Project team
- Francesco Pomponi, Edinburgh Napier University (UK)
- Mark Richard Huxham, Edinburgh Napier University (UK)
- Abimbola Olukemi Windapo, University of Cape Town (South Africa)
- Susan Snaddon, Built Environment Consultant (Kenya)
- Lara Alshawawreh, Mutah University (Jordan)
- Bernardino D'Amico, Edinburgh Napier University (UK)
- Johannes John-Langba, University of Kwazulu-Natal (South Africa)
- Gamelihle Sibanda, Biomimicry SA (Zimbabwe)
- Sara Candiracci, ARUP (UK)
- Luana Pomponi, PA Architects (Italy)
- Tim White, ARUP (UK)
UN Sustainable Development Goals addressed
- Goal 10: Reduced Inequalities
- Goal 11: Sustainable Cities and Communities
- Goal 12: Responsible Consumption and Production
Abstract
70.8 million people are now displaced in the world fleeing persecution, conflicts, and natural disasters. At the end of 2018, 2.3 million more were forcibly displaced than a year earlier: this is the highest number the UN Refugee Agency has seen since its foundation. Half of all refugees are children, and two thirds come from just Syria, South Sudan, Afghanistan, Myanmar and Somalia.

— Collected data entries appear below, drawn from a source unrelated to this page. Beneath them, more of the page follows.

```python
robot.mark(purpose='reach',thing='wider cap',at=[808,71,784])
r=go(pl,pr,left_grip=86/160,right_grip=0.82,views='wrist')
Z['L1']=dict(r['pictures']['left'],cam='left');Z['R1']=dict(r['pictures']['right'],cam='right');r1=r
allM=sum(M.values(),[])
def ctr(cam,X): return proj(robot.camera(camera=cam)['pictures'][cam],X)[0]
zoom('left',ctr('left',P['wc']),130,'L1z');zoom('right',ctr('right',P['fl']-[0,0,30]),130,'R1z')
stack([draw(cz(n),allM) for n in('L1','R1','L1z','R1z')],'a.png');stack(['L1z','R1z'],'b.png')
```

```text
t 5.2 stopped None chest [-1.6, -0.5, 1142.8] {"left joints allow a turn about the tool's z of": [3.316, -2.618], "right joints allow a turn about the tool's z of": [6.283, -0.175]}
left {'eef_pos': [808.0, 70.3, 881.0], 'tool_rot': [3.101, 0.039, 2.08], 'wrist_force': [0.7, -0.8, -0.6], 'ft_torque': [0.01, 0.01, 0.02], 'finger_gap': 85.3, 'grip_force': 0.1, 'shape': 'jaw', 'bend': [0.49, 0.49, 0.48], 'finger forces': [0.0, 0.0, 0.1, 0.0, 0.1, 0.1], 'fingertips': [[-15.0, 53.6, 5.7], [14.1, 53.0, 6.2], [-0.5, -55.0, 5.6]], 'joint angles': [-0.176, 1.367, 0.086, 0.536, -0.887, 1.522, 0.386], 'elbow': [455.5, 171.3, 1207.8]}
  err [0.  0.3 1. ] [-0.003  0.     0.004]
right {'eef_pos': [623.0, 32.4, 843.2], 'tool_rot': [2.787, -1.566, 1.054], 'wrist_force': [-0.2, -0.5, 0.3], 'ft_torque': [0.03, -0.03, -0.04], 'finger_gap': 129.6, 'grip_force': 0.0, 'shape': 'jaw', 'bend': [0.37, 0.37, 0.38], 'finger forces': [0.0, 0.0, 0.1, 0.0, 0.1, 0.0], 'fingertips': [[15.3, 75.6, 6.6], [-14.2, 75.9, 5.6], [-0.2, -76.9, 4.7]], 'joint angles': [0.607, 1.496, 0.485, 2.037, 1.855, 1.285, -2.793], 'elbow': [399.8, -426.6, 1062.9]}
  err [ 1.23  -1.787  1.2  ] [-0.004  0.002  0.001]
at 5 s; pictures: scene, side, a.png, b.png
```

Refugees are generally not hosted by wealthy nations but by poor and middle-income countries next to their own such as Kenya and Jordan. Resettlement is always the preferred, life-saving outcome but out of the 1.4 million people who needed to be resettled in 2018, only 92,000 (6%) were.
Evidence therefore shows that well over 90% of refugees remain in shelters that become their (semi-)permanent homes despite being wholly inadequate, characterised by high environmental impacts, identical across time and space, soulless and in disregard of social habits, cultural norms, and traditional values of the people they host for decades.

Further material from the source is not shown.